Die etwas andere Auszubildende bei RIGIPS: Die Retriever-Dame Heliix wird derzeit zum ersten Artenspür- und Biodiversitätshund Deutschlands mit dem „Spezialgebiet Steinbrüche“ ausgebildet. Foto (li.): Saint-Gobain Formula GmbH, Foto (re.): SAINT-GOBAIN RIGIPS GmbH
Unterstützung zahlreicher Forschungsprojekte
Absolviert Hundedame Heliix diese Ausbildung mit Erfolg, werden ihre Fähigkeiten auch für Forschungsprojekte wie das des Berliner Instituts für Ökologische Wirtschaftsforschung (IÖW) von elementarer Bedeutung sein. Dessen Ziel ist die Entwicklung eines praxistauglichen Biodiversitätsmonitorings in Abbauflächen. Darüber hinaus untersuchen aktuell die Artenschutzspezialisten der Universität Bayreuth die Artenvielfalt der Pflanzen unter anderem in von RIGIPS genutzten Steinbrüchen. „Aus der Renaturierung von Steinbrüchen ergeben sich zahlreiche Chancen und Impulse, neue und einzigartige Biotope entstehen zu lassen.

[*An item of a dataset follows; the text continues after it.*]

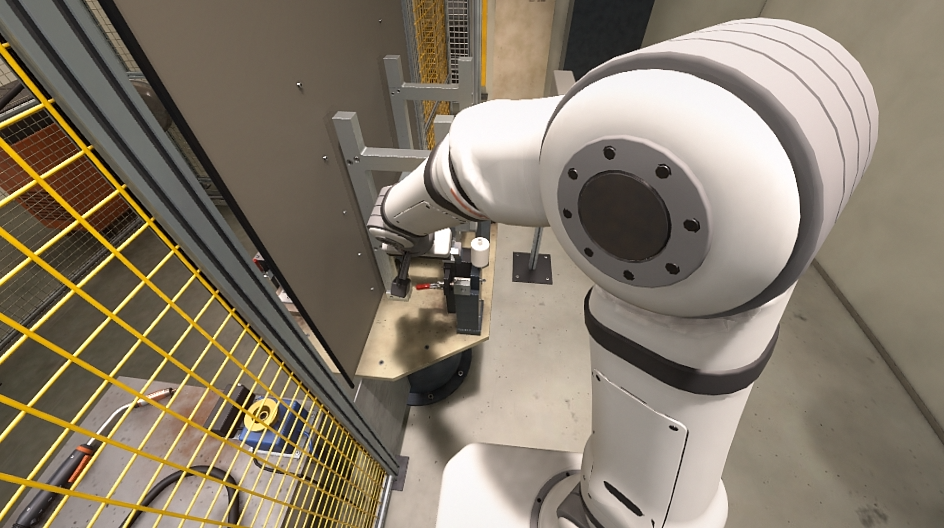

Studien zeigen, dass insbesondere das Zulassen von Sukzession, also der natürlichen Abfolge charakteristischer Lebensgemeinschaften ohne menschliche, an ökonomischen Zwecken orientierte Einflussnahme, dazu führt, dass sich Steinbrüche zu kleinen Biodiversitäts-Hotspots entwickeln können. Sie werden so zu Refugien für spezialisierte und gefährdete Arten“, so Annika Kruse.